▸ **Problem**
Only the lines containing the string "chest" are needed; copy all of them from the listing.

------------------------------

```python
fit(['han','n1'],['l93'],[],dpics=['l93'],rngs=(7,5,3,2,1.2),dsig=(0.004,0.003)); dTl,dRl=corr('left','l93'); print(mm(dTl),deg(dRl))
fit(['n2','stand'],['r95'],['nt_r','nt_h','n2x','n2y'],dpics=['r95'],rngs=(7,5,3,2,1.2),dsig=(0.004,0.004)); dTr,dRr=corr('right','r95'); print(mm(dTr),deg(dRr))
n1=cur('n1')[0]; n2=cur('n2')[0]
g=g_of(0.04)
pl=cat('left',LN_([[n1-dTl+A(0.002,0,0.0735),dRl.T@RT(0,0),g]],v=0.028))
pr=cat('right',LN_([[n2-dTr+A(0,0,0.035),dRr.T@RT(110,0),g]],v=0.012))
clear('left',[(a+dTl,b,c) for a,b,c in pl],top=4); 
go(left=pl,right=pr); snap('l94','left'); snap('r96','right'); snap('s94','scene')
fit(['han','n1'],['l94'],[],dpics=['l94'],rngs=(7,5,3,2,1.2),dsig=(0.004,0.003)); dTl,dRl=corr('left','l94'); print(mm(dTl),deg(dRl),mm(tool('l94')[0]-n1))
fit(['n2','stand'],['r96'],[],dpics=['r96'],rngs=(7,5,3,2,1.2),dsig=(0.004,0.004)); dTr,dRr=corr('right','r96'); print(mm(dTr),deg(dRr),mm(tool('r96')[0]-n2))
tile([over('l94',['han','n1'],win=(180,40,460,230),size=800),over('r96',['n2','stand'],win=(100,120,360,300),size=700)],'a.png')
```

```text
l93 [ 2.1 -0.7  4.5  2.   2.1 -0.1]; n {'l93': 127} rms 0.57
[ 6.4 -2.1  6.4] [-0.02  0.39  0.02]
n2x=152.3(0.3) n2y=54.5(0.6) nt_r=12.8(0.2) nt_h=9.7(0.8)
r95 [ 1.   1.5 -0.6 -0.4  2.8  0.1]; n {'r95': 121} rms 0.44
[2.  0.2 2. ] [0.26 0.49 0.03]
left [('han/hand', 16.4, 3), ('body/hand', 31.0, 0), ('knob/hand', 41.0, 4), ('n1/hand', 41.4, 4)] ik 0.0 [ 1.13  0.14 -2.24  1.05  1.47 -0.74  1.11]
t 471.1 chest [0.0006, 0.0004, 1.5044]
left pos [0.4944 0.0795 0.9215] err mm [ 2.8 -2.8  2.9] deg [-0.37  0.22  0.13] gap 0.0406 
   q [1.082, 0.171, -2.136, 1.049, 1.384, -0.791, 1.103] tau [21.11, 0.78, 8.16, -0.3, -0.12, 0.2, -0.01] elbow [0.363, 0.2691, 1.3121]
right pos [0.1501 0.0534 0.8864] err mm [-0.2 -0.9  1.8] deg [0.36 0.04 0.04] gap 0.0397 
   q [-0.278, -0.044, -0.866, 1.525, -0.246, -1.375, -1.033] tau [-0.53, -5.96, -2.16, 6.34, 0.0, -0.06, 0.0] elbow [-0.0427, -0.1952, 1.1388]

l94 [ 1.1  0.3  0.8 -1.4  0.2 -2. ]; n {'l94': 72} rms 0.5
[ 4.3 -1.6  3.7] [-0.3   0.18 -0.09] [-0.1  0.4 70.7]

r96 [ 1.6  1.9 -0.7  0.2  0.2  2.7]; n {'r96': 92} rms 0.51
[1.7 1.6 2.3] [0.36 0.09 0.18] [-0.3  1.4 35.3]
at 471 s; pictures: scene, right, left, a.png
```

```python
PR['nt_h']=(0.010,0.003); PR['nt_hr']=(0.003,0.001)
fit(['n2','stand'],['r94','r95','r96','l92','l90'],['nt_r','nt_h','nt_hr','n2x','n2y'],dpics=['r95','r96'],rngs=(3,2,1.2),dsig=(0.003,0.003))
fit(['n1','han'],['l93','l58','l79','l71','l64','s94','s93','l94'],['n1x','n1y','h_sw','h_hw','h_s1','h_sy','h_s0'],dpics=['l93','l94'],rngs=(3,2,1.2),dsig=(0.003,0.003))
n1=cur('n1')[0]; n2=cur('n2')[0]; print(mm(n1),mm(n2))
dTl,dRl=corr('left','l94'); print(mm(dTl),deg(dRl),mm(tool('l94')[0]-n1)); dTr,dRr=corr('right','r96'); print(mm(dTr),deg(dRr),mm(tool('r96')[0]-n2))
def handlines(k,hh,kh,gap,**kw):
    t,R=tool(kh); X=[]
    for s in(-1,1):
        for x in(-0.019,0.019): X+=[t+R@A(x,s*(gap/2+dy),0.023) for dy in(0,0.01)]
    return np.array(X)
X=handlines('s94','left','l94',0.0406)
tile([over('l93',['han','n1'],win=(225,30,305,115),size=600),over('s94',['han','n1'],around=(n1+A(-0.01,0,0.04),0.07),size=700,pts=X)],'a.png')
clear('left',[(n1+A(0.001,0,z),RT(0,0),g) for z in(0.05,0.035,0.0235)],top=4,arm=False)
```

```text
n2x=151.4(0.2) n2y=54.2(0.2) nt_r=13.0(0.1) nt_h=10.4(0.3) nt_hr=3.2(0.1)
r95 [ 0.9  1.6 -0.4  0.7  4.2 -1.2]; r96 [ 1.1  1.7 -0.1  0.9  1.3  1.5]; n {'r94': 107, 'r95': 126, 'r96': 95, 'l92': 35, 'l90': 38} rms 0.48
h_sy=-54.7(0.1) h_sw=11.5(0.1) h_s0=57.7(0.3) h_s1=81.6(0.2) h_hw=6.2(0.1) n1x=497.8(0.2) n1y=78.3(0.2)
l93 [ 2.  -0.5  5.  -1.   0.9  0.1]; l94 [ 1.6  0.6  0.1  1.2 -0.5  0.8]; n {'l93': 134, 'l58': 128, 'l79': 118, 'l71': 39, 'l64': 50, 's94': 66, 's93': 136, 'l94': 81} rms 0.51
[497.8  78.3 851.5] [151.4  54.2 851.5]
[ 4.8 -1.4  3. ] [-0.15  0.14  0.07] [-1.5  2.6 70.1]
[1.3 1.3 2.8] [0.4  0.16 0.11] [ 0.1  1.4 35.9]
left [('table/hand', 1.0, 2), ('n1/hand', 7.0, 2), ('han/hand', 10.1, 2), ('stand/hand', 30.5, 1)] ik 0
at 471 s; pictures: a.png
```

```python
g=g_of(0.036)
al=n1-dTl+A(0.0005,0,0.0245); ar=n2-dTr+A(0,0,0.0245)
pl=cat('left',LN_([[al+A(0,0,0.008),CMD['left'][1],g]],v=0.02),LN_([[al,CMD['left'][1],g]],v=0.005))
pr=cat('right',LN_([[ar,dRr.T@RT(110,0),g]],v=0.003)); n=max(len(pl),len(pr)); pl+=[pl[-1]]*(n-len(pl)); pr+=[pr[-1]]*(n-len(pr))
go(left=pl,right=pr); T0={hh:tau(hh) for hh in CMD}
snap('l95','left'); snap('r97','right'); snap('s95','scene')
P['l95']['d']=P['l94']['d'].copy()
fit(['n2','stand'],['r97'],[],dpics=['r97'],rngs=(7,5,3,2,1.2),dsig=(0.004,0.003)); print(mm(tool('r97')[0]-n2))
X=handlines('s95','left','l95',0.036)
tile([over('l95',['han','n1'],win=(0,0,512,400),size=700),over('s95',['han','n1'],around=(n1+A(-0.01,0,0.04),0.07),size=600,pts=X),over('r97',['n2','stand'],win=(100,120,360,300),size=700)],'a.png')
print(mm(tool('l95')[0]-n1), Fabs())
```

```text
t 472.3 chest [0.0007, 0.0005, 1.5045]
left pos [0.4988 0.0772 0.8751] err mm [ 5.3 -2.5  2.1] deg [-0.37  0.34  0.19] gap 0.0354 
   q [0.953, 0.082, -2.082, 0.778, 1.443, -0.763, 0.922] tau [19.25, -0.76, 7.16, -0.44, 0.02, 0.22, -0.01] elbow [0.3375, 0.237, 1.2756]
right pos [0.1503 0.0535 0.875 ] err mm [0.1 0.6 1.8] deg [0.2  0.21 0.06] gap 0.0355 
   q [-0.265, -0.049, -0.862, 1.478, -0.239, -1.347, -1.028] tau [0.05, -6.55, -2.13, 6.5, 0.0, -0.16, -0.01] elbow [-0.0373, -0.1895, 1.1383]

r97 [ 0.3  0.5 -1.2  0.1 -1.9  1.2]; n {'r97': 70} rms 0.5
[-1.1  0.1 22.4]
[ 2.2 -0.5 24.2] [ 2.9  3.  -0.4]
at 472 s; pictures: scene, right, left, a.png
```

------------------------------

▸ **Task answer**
t 471.1 chest [0.0006, 0.0004, 1.5044]
t 472.3 chest [0.0007, 0.0005, 1.5045]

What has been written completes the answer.